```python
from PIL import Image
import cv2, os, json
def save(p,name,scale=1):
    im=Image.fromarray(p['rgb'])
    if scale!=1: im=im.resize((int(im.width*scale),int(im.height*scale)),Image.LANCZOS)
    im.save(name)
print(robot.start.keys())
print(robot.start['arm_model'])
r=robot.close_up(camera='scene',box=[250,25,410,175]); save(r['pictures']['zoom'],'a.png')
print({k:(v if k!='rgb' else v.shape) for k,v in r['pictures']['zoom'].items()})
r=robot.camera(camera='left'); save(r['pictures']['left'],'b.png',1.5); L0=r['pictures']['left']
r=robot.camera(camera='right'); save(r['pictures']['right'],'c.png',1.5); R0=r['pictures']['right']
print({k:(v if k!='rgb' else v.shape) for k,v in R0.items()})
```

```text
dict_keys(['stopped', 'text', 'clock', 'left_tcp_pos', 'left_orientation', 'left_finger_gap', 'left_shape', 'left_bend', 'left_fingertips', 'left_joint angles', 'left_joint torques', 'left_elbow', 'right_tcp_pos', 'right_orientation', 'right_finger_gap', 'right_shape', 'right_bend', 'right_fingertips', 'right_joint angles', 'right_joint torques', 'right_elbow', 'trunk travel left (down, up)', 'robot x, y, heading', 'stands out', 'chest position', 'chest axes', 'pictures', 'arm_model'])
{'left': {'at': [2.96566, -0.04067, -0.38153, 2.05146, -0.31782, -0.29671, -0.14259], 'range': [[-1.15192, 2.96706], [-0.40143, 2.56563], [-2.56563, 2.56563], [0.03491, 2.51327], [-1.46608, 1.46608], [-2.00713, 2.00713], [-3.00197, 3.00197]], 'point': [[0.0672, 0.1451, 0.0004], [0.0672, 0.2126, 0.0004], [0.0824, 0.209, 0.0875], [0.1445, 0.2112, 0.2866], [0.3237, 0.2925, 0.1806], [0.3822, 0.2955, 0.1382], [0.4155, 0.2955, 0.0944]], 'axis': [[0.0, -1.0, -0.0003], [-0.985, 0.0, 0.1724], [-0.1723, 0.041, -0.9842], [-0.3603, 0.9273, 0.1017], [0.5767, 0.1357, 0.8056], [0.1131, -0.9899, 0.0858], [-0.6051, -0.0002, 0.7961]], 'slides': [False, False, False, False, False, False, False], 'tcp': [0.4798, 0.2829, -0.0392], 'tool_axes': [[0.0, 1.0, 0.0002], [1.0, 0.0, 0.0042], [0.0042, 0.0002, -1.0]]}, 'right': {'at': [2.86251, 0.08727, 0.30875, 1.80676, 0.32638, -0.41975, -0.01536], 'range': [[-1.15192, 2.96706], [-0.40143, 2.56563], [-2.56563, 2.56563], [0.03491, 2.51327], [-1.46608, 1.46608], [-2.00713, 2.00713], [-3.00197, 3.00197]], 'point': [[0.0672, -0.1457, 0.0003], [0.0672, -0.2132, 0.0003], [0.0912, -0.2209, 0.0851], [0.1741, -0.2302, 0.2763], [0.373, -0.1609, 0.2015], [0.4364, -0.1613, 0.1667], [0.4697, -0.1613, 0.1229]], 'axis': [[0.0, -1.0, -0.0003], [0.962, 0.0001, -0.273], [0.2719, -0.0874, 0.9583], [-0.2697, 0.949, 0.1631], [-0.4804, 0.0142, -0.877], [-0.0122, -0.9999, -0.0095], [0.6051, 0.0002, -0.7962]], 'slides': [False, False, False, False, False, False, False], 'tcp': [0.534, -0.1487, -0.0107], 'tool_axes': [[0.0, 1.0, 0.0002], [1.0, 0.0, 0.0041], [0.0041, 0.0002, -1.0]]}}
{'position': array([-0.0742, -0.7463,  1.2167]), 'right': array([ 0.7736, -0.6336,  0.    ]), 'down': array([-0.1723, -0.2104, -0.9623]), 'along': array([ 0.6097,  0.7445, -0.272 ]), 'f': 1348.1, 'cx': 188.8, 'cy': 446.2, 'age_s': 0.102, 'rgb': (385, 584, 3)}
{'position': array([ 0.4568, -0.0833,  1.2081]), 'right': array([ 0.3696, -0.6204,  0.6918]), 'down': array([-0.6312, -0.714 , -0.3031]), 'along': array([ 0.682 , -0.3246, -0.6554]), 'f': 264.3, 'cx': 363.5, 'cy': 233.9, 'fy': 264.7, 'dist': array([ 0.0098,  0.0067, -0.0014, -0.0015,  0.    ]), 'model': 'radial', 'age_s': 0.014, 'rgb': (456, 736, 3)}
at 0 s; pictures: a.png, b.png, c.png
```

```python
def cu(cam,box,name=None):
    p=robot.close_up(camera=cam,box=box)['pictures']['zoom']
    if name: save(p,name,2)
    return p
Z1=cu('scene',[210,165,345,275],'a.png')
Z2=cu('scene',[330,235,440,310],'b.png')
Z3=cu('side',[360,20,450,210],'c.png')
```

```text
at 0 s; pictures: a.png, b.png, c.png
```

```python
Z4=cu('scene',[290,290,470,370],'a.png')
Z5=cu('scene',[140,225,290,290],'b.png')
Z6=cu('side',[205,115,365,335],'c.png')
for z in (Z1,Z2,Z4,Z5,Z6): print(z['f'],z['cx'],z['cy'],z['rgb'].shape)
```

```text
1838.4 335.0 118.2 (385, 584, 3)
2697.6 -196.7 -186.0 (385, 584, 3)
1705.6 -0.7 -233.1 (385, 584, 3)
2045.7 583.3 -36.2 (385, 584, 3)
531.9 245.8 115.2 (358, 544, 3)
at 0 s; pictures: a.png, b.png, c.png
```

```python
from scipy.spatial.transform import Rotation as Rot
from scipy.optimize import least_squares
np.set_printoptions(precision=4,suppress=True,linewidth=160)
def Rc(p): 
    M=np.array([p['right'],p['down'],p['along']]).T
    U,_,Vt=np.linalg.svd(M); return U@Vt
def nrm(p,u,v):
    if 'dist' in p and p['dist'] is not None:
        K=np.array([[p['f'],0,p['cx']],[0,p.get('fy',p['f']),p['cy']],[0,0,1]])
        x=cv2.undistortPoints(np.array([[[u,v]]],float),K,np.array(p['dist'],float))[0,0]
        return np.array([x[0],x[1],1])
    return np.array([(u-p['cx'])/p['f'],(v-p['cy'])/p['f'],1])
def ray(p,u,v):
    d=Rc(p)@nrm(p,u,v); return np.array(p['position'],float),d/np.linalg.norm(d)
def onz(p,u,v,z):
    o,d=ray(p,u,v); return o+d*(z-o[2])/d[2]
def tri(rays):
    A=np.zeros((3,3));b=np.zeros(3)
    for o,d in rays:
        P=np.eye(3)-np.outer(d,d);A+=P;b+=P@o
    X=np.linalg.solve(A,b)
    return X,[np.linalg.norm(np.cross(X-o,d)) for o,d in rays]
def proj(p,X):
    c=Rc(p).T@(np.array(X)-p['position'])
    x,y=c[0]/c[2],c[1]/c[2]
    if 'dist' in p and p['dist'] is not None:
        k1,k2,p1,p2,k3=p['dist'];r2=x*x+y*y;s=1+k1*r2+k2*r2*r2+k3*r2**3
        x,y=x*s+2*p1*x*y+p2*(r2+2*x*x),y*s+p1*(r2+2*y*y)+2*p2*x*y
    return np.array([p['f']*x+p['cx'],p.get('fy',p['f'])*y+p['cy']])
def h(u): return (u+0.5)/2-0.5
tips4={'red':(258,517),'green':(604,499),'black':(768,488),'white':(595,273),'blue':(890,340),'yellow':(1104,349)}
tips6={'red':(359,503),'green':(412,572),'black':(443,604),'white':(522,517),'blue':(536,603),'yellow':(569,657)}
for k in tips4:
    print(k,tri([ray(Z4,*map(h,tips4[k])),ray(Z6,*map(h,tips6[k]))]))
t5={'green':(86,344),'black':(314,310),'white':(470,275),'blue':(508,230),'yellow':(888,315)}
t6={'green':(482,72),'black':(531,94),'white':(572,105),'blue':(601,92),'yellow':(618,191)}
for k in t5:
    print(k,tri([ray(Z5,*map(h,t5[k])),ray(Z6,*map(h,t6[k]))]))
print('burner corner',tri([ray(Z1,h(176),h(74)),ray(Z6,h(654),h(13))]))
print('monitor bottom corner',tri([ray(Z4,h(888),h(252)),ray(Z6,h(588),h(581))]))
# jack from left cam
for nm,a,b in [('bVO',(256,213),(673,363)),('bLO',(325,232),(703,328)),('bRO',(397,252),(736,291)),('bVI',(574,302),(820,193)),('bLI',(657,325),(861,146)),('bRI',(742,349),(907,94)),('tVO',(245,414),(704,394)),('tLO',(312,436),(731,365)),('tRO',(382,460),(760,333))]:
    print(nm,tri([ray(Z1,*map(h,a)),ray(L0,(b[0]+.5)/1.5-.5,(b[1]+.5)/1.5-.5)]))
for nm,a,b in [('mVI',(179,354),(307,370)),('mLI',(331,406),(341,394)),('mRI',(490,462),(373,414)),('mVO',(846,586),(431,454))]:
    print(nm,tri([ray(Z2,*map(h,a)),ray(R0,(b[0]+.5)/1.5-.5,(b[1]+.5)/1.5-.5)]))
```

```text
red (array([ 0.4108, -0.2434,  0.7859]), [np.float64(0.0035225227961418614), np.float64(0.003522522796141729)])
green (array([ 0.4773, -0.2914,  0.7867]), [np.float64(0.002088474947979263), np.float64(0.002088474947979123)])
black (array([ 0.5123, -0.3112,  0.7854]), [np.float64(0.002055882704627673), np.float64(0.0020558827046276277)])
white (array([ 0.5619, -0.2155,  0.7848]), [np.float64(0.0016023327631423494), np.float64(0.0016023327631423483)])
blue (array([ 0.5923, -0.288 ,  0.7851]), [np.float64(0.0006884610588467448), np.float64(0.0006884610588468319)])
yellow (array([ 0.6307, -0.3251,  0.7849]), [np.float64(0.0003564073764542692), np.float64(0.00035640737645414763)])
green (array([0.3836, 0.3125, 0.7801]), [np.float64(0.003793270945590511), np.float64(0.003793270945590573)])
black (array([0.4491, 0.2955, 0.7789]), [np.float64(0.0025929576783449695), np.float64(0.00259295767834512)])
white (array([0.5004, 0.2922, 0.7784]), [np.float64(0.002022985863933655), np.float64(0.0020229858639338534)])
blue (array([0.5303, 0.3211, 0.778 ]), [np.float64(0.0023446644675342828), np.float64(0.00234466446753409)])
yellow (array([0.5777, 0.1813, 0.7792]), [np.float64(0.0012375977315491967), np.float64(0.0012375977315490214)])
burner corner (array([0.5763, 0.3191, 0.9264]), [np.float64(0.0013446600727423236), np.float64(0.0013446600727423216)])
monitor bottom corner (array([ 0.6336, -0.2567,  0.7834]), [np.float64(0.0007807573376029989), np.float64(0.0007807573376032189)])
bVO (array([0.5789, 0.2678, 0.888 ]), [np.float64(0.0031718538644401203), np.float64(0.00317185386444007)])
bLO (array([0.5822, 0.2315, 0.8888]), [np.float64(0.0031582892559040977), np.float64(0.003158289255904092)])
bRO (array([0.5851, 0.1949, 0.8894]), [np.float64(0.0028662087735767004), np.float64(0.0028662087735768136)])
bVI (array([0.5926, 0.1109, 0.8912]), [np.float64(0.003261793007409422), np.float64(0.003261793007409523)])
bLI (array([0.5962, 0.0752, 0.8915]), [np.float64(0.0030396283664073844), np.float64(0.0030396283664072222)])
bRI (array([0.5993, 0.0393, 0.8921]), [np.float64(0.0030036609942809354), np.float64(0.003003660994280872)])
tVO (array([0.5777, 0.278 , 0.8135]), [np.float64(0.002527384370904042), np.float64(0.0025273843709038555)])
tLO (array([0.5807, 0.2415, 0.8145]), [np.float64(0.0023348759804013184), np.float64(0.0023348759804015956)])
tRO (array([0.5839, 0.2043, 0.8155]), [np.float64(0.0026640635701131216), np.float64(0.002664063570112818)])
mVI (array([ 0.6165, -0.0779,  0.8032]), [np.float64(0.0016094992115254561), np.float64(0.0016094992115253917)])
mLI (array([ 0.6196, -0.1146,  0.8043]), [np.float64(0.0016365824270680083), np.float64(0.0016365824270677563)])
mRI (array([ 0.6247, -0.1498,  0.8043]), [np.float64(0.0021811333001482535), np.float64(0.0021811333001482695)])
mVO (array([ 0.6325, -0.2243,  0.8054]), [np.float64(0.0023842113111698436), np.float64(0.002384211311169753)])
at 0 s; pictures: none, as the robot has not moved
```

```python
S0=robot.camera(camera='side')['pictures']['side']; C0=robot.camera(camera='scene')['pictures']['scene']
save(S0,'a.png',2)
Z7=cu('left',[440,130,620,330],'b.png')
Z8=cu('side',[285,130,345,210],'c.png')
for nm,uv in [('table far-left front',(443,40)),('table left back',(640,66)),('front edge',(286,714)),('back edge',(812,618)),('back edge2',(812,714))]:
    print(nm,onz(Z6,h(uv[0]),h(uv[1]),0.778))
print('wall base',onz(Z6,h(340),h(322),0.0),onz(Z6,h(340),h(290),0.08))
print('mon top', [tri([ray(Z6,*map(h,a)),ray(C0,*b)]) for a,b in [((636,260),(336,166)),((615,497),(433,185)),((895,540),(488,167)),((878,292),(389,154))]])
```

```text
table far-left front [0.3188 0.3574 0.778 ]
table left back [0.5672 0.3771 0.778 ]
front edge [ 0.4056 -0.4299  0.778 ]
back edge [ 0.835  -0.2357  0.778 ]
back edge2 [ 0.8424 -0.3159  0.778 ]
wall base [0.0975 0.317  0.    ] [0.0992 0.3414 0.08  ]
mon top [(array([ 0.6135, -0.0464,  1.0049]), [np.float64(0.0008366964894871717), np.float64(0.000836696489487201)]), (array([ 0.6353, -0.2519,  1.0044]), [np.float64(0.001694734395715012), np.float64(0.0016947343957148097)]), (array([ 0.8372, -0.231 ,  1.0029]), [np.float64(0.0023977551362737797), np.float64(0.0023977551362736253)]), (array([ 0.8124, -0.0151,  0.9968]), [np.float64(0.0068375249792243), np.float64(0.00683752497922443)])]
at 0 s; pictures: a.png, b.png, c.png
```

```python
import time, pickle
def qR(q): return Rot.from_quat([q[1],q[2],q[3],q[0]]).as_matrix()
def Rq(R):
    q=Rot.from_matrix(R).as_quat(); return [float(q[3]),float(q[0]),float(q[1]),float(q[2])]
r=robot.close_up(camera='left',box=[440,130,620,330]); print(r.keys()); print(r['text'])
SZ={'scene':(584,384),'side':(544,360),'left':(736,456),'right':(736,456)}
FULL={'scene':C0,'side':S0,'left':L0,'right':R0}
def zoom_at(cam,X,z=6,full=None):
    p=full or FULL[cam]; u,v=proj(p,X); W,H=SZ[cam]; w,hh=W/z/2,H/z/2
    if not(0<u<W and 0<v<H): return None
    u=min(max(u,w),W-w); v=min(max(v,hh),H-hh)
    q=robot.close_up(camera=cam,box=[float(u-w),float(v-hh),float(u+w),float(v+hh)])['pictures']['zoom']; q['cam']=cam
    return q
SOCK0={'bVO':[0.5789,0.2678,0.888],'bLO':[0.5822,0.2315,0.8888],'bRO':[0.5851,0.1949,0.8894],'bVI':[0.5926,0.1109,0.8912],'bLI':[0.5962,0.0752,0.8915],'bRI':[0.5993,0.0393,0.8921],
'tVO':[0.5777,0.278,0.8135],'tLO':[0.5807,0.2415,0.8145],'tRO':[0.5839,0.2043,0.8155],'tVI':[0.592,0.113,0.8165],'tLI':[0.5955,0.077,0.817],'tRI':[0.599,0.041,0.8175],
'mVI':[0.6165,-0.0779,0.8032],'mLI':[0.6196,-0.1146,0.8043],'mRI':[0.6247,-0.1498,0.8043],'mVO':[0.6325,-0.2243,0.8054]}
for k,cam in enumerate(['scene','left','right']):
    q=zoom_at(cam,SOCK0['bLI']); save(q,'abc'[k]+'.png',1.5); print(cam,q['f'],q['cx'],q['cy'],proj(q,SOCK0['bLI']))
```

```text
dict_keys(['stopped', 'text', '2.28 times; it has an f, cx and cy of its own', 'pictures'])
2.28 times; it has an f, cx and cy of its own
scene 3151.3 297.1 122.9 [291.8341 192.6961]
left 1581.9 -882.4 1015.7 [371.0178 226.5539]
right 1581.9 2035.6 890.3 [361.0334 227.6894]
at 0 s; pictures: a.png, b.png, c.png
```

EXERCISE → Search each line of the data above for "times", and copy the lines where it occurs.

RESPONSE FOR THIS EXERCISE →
dict_keys(['stopped', 'text', '2.28 times; it has an f, cx and cy of its own', 'pictures'])
2.28 times; it has an f, cx and cy of its own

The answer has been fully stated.